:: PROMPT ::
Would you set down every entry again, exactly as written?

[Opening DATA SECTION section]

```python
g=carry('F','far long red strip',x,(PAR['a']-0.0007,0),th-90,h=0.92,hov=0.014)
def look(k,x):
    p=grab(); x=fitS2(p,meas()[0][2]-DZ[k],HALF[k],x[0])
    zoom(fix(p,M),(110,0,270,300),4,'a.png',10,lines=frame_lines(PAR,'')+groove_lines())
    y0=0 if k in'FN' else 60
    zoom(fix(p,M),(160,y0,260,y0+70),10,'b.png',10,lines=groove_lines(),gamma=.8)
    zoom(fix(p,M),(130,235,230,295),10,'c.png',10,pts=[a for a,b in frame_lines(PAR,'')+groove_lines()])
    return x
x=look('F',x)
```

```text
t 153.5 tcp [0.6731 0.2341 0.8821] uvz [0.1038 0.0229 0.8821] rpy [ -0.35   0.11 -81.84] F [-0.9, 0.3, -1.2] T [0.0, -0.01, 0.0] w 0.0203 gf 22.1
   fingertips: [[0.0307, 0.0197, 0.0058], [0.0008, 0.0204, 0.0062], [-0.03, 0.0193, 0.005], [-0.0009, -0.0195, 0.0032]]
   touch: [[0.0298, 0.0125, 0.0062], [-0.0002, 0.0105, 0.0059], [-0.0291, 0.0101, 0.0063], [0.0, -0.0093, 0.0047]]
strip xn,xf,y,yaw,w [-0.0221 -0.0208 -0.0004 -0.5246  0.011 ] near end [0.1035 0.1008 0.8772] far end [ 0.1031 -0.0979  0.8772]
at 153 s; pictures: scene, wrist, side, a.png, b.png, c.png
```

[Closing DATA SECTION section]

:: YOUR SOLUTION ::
```python
g=carry('F','far long red strip',x,(PAR['a']-0.0007,0),th-90,h=0.92,hov=0.014)
def look(k,x):
    p=grab(); x=fitS2(p,meas()[0][2]-DZ[k],HALF[k],x[0])
    zoom(fix(p,M),(110,0,270,300),4,'a.png',10,lines=frame_lines(PAR,'')+groove_lines())
    y0=0 if k in'FN' else 60
    zoom(fix(p,M),(160,y0,260,y0+70),10,'b.png',10,lines=groove_lines(),gamma=.8)
    zoom(fix(p,M),(130,235,230,295),10,'c.png',10,pts=[a for a,b in frame_lines(PAR,'')+groove_lines()])
    return x
x=look('F',x)
```

```text
t 153.5 tcp [0.6731 0.2341 0.8821] uvz [0.1038 0.0229 0.8821] rpy [ -0.35   0.11 -81.84] F [-0.9, 0.3, -1.2] T [0.0, -0.01, 0.0] w 0.0203 gf 22.1
   fingertips: [[0.0307, 0.0197, 0.0058], [0.0008, 0.0204, 0.0062], [-0.03, 0.0193, 0.005], [-0.0009, -0.0195, 0.0032]]
   touch: [[0.0298, 0.0125, 0.0062], [-0.0002, 0.0105, 0.0059], [-0.0291, 0.0101, 0.0063], [0.0, -0.0093, 0.0047]]
strip xn,xf,y,yaw,w [-0.0221 -0.0208 -0.0004 -0.5246  0.011 ] near end [0.1035 0.1008 0.8772] far end [ 0.1031 -0.0979  0.8772]
at 153 s; pictures: scene, wrist, side, a.png, b.png, c.png
```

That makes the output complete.